Der ökologische Widerspruch

Während Bund und Länder mit Gesetzen wie dem Gebäudeenergiegesetz (GEG) oder der Klimaschutzverordnung Energieeinsparung und Nachhaltigkeit gesetzlich einfordern, ist die eingesetzte KI-Technologie selbst ein massiver Ressourcenverbraucher.

Laut einer Studie der University of California (2023) verbraucht eine einzelne ChatGPT-Abfrage im Schnitt rund 500 ml Wasser, indirekt durch die Kühlung der Rechenzentren. Das Training großer Modelle wie GPT-4 benötigt mehr Strom als 1.000 Haushalte pro Jahr.
Der Nature Climate Change Report (2024) prognostiziert, dass KI-Systeme bis 2030 rund vier Prozent des weltweiten Strombedarfs verursachen könnten.

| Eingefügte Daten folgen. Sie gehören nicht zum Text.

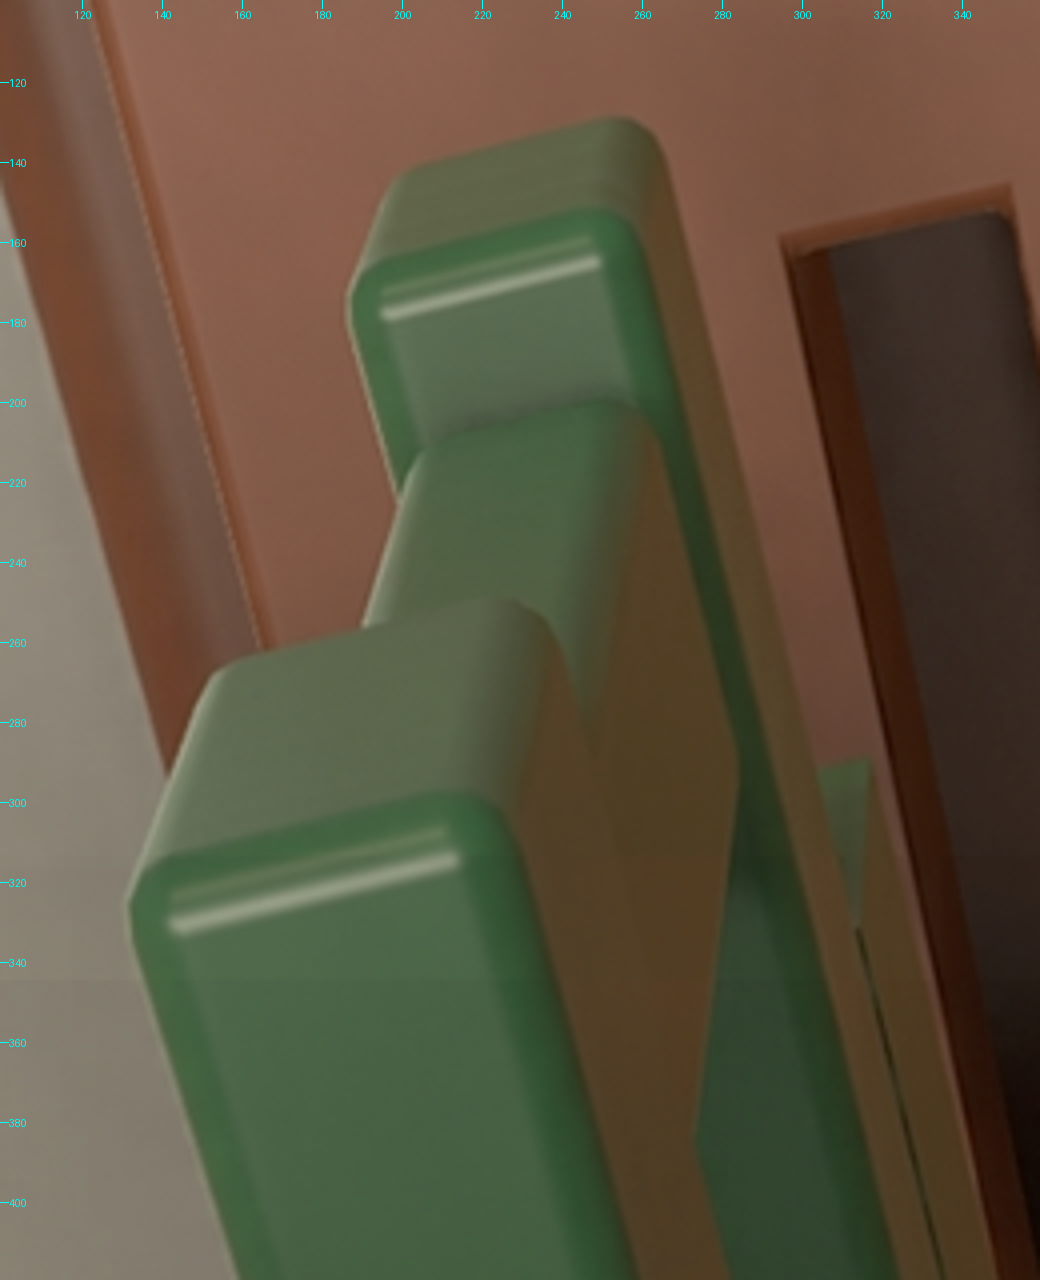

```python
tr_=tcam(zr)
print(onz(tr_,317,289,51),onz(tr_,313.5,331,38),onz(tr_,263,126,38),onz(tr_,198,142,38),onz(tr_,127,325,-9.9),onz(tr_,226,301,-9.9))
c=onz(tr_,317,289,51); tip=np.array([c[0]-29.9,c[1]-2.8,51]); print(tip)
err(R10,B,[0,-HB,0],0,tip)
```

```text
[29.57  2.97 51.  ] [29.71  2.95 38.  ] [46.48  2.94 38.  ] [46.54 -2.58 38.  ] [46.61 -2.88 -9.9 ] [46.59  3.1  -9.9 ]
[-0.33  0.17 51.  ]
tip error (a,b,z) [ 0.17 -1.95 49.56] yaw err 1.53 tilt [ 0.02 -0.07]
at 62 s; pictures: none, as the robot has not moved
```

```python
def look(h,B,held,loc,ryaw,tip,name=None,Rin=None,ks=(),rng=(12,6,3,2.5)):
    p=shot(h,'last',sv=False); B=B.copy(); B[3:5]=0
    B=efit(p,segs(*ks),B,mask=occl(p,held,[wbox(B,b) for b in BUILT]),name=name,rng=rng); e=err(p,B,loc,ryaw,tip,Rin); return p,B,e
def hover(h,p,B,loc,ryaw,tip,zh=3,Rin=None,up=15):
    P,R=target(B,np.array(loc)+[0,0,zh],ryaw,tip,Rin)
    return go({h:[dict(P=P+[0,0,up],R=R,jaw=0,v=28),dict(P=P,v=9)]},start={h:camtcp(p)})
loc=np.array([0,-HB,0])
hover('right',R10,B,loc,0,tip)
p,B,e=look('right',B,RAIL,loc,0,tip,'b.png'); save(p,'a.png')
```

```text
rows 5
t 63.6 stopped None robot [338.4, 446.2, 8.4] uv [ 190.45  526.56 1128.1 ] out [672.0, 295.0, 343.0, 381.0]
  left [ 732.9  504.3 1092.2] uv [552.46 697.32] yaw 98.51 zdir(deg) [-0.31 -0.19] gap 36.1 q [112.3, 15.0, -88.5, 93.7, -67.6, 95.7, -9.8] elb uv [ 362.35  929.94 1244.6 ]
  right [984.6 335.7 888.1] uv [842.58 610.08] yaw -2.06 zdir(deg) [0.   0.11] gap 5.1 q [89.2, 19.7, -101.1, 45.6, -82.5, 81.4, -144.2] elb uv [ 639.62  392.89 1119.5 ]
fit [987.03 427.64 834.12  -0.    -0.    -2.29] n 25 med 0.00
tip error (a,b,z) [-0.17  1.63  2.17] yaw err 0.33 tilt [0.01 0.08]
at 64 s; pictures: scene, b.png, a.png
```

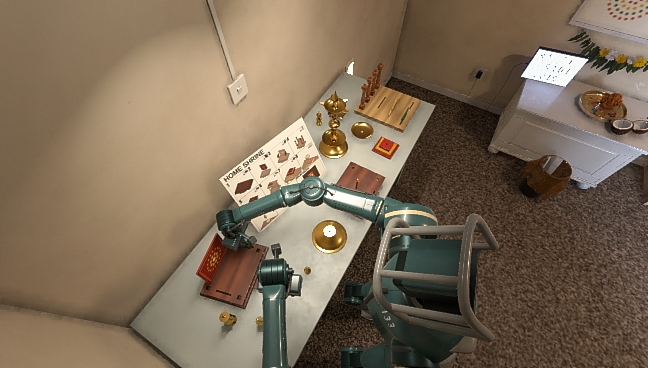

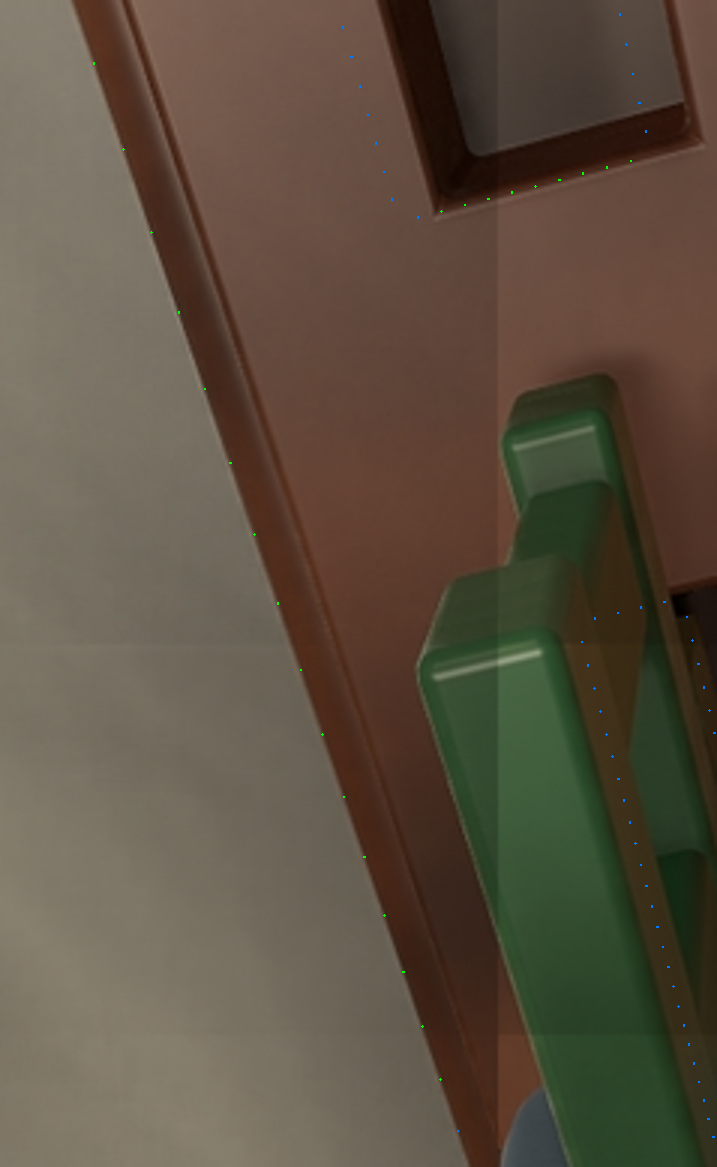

Kritiker sehen darin einen erheblichen Widerspruch: Eine Verwaltung, die CO₂-Bilanzen und Energieausweise fordert, nutzt gleichzeitig Technologien, deren ökologischer Fußabdruck kaum bilanziert oder transparent gemacht wird.

Kommunikative Luftblasen statt realer Transformation

Politisch ist die KI-Rhetorik attraktiv: Sie klingt modern, innovationsfreudig und lösungsorientiert. Doch solange grundlegende Strukturen – Datenarchitektur, Personalqualifikation, Zuständigkeiten und Finanzierung – nicht verändert werden, bleibt der Effekt oberflächlich.

Fachleute warnen, dass KI keine schlechten Prozesse reparieren kann, sondern sie höchstens beschleunigt – so der Tenor in vielen Fachkreisen.
KI kann nur dort sinnvoll wirken, wo Prozesse klar definiert, digital anschlussfähig und organisatorisch verstanden sind.

Fazit

Die Vision einer intelligenten, papierlosen Verwaltung ist verführerisch – und grundsätzlich richtig. Doch sie kann nur Realität werden, wenn die politischen und organisatorischen Grundlagen stimmen:

  • einheitliche Datenstandards,
  • qualifiziertes Personal,
  • nachhaltige IT-Strategien,
  • und echte digitale Souveränität.

Ohne das bleibt KI in der Verwaltung eine technologische Fassade über strukturellem Stillstand – ein Fortschritt, der sich fortschrittlich anhört, aber nicht nachhaltig trägt.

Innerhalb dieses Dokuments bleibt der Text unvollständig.